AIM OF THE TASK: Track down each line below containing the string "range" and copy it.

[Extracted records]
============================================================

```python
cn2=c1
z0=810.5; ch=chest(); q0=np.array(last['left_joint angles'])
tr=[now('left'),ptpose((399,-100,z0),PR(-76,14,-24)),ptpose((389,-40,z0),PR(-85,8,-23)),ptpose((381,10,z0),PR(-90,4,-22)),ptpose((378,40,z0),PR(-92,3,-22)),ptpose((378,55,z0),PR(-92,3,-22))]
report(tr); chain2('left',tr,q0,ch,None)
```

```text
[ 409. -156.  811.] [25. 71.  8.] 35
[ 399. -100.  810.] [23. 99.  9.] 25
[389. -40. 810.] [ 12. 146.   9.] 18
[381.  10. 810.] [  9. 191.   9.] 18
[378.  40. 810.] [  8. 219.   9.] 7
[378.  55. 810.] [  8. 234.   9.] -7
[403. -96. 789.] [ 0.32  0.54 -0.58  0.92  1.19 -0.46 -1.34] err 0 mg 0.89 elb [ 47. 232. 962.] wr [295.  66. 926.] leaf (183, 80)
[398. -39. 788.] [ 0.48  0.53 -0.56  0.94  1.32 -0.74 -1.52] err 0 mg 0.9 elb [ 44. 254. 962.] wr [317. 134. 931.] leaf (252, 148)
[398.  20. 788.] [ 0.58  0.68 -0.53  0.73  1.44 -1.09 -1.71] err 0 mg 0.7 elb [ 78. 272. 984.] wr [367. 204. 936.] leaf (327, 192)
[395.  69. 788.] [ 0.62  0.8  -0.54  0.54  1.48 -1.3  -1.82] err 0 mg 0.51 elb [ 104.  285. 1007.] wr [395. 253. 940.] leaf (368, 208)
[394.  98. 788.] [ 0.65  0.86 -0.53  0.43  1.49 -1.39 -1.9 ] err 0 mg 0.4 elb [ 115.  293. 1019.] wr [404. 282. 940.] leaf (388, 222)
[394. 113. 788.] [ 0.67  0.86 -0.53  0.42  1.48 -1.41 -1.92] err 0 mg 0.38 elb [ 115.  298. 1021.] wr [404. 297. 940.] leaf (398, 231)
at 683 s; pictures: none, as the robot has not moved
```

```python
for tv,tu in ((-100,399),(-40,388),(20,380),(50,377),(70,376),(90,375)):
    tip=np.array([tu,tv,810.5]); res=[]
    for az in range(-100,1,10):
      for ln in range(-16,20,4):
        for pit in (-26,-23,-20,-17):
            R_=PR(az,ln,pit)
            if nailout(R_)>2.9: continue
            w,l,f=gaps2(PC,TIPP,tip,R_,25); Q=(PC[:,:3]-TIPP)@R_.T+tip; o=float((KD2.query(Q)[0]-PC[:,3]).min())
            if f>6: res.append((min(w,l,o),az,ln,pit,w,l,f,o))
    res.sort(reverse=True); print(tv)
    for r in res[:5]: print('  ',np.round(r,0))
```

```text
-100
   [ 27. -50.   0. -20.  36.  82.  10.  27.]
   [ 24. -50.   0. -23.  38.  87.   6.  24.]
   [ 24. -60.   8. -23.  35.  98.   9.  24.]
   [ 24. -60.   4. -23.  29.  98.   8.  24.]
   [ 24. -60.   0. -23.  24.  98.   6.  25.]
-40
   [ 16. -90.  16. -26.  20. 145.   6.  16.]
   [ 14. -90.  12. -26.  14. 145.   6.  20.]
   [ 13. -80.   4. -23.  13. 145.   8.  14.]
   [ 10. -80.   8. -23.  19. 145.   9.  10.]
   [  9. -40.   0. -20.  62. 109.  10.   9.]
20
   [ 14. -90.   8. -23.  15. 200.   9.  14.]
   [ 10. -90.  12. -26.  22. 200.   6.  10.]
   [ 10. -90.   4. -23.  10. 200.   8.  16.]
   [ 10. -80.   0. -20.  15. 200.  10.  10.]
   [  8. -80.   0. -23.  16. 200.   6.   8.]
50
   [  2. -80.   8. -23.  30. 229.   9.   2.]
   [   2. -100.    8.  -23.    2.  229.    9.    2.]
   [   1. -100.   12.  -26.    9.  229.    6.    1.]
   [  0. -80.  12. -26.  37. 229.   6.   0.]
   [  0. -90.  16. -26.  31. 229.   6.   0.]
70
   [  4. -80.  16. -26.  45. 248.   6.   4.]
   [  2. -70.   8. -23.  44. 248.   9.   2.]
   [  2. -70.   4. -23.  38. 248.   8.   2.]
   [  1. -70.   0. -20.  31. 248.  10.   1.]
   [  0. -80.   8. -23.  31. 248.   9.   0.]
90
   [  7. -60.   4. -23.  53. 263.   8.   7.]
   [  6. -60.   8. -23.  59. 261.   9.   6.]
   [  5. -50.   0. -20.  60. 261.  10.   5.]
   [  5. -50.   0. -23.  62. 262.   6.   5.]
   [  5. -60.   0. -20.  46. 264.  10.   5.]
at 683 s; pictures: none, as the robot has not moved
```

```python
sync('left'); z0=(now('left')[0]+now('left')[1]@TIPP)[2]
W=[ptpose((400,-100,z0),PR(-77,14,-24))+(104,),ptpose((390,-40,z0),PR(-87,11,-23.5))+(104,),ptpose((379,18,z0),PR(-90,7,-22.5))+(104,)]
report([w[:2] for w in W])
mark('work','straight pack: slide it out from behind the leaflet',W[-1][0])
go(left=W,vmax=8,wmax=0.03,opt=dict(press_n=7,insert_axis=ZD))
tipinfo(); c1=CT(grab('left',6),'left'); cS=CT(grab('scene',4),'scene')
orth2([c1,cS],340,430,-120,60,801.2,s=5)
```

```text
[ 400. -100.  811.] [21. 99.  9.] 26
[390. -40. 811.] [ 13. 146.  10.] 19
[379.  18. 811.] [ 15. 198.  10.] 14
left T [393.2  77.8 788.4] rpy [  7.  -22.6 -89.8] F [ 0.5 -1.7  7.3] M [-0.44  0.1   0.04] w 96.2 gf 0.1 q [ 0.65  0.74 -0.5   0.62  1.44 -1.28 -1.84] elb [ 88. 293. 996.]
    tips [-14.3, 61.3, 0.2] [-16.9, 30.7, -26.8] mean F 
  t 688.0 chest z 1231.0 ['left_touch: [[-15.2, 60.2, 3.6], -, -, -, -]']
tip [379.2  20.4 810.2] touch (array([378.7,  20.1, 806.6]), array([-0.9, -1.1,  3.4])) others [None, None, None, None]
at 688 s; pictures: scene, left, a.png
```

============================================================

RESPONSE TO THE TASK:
    for az in range(-100,1,10):
      for ln in range(-16,20,4):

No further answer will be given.